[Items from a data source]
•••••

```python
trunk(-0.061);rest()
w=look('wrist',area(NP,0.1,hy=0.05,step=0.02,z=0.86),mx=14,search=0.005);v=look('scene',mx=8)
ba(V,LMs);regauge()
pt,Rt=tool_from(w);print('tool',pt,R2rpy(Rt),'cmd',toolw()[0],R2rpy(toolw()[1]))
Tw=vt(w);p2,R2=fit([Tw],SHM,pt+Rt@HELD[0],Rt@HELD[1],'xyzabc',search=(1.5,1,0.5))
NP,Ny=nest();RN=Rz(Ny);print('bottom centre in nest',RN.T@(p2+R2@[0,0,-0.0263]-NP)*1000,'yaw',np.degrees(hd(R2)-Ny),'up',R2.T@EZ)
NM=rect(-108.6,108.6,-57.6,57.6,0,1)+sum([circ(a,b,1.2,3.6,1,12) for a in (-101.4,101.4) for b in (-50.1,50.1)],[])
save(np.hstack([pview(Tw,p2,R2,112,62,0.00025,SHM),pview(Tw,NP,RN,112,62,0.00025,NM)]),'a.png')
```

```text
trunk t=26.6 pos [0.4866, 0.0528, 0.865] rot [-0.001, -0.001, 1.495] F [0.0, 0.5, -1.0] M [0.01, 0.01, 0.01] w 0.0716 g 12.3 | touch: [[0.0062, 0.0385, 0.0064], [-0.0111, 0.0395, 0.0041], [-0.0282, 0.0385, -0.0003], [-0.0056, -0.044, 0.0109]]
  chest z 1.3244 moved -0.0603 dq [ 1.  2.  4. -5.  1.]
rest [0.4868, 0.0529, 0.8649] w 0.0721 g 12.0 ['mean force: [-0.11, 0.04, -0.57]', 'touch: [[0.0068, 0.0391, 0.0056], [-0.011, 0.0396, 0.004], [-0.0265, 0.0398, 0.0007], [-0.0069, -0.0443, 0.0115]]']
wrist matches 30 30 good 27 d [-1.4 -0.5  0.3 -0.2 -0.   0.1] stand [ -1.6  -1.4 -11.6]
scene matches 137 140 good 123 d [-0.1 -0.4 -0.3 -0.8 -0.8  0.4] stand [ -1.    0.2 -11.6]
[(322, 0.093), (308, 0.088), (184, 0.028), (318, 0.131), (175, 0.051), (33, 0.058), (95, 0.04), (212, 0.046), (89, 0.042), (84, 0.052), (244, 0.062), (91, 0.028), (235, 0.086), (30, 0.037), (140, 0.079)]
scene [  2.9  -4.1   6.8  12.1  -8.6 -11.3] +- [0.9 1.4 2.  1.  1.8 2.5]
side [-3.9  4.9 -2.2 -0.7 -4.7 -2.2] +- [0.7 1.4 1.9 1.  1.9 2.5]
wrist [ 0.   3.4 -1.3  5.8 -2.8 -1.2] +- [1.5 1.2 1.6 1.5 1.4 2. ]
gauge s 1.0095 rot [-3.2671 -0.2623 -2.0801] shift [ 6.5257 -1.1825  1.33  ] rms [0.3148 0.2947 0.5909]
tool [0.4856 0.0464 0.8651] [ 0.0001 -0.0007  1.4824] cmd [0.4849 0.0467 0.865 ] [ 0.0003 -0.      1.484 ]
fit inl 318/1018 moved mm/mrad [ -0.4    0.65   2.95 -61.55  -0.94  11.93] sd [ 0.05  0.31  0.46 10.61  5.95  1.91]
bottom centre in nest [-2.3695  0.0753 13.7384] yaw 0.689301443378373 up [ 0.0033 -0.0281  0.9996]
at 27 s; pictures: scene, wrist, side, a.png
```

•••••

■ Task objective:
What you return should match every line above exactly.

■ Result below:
```python
trunk(-0.061);rest()
w=look('wrist',area(NP,0.1,hy=0.05,step=0.02,z=0.86),mx=14,search=0.005);v=look('scene',mx=8)
ba(V,LMs);regauge()
pt,Rt=tool_from(w);print('tool',pt,R2rpy(Rt),'cmd',toolw()[0],R2rpy(toolw()[1]))
Tw=vt(w);p2,R2=fit([Tw],SHM,pt+Rt@HELD[0],Rt@HELD[1],'xyzabc',search=(1.5,1,0.5))
NP,Ny=nest();RN=Rz(Ny);print('bottom centre in nest',RN.T@(p2+R2@[0,0,-0.0263]-NP)*1000,'yaw',np.degrees(hd(R2)-Ny),'up',R2.T@EZ)
NM=rect(-108.6,108.6,-57.6,57.6,0,1)+sum([circ(a,b,1.2,3.6,1,12) for a in (-101.4,101.4) for b in (-50.1,50.1)],[])
save(np.hstack([pview(Tw,p2,R2,112,62,0.00025,SHM),pview(Tw,NP,RN,112,62,0.00025,NM)]),'a.png')
```

```text
trunk t=26.6 pos [0.4866, 0.0528, 0.865] rot [-0.001, -0.001, 1.495] F [0.0, 0.5, -1.0] M [0.01, 0.01, 0.01] w 0.0716 g 12.3 | touch: [[0.0062, 0.0385, 0.0064], [-0.0111, 0.0395, 0.0041], [-0.0282, 0.0385, -0.0003], [-0.0056, -0.044, 0.0109]]
  chest z 1.3244 moved -0.0603 dq [ 1.  2.  4. -5.  1.]
rest [0.4868, 0.0529, 0.8649] w 0.0721 g 12.0 ['mean force: [-0.11, 0.04, -0.57]', 'touch: [[0.0068, 0.0391, 0.0056], [-0.011, 0.0396, 0.004], [-0.0265, 0.0398, 0.0007], [-0.0069, -0.0443, 0.0115]]']
wrist matches 30 30 good 27 d [-1.4 -0.5  0.3 -0.2 -0.   0.1] stand [ -1.6  -1.4 -11.6]
scene matches 137 140 good 123 d [-0.1 -0.4 -0.3 -0.8 -0.8  0.4] stand [ -1.    0.2 -11.6]
[(322, 0.093), (308, 0.088), (184, 0.028), (318, 0.131), (175, 0.051), (33, 0.058), (95, 0.04), (212, 0.046), (89, 0.042), (84, 0.052), (244, 0.062), (91, 0.028), (235, 0.086), (30, 0.037), (140, 0.079)]
scene [  2.9  -4.1   6.8  12.1  -8.6 -11.3] +- [0.9 1.4 2.  1.  1.8 2.5]
side [-3.9  4.9 -2.2 -0.7 -4.7 -2.2] +- [0.7 1.4 1.9 1.  1.9 2.5]
wrist [ 0.   3.4 -1.3  5.8 -2.8 -1.2] +- [1.5 1.2 1.6 1.5 1.4 2. ]
gauge s 1.0095 rot [-3.2671 -0.2623 -2.0801] shift [ 6.5257 -1.1825  1.33  ] rms [0.3148 0.2947 0.5909]
tool [0.4856 0.0464 0.8651] [ 0.0001 -0.0007  1.4824] cmd [0.4849 0.0467 0.865 ] [ 0.0003 -0.      1.484 ]
fit inl 318/1018 moved mm/mrad [ -0.4    0.65   2.95 -61.55  -0.94  11.93] sd [ 0.05  0.31  0.46 10.61  5.95  1.91]
bottom centre in nest [-2.3695  0.0753 13.7384] yaw 0.689301443378373 up [ 0.0033 -0.0281  0.9996]
at 27 s; pictures: scene, wrist, side, a.png
```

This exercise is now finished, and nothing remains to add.